Casacalenda (Molisan dialect Casechelenne; Kalena) is a comune (municipality) in the Province of Campobasso in the Italian region Molise, located about 25 km northeast of Campobasso.

==History==
The Greek historian Polybius mentions a battle in 217 BC between the Roman army, based in Kalene, and Hannibal, based in Gerione (now a hamlet of Casacalenda). The name might have been derived from the Latin Kalendae or Kalends, the first day of the month in the Roman calendar.

During the era of Fascist Italy, Casacalenda was the site of a small fascist internment camp administered and operated by the province of Campobasso. The camp was located in an old building once used as a boarding school. The camp was small, never held more than 100 people, and was a women-only camp. At least three categories of internees were recorded at the camp: "enemy subjects", very often British, "foreign Jews", typically German and Polish; and "former Yugoslav" citizens. The camp remained in operation until September 1943, just after the Armistice of Cassibile, at which point the people were freed.

== Emigration ==
Since the end of World War II until the 1970s, the town's population declined considerably due to emigration. The places of choice for these emigrants were the Canadian cities of Hamilton, Montreal and Toronto. Montreal even has its own Casacalenda Association. Duncan, British Columbia also has a sizeable community per its population.

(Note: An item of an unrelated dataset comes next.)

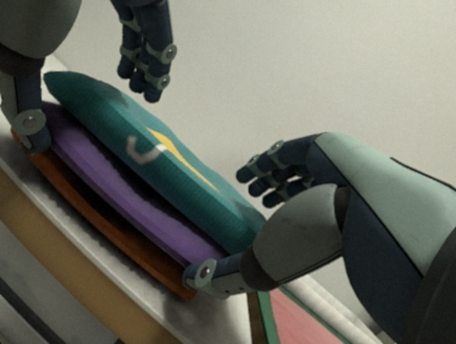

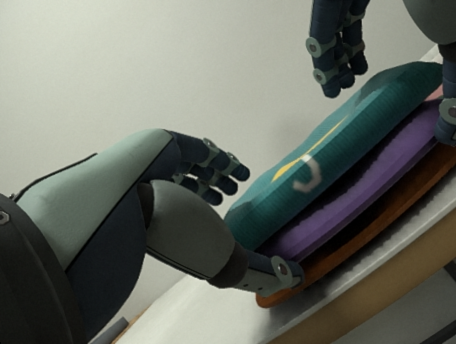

Cleveland, Ohio and East Greenwich, Rhode Island also have a large population of citizens from Casacalenda. Buenos Aires, Argentina is the other destination where Casacalenda population emigrated.

==Churches==
Among its churches is Santa Maria Maggiore.

==Geography==
Casacalenda borders the following municipalities: Bonefro, Guardialfiera, Larino, Lupara, Montorio nei Frentani, Morrone del Sannio, Provvidenti, Ripabottoni.

== Transportation ==
Casacalenda is served by a railway station, the Casacalenda-Guardalfiera railway station, on the Termoli-Campobasso and Termoli–Venafro line.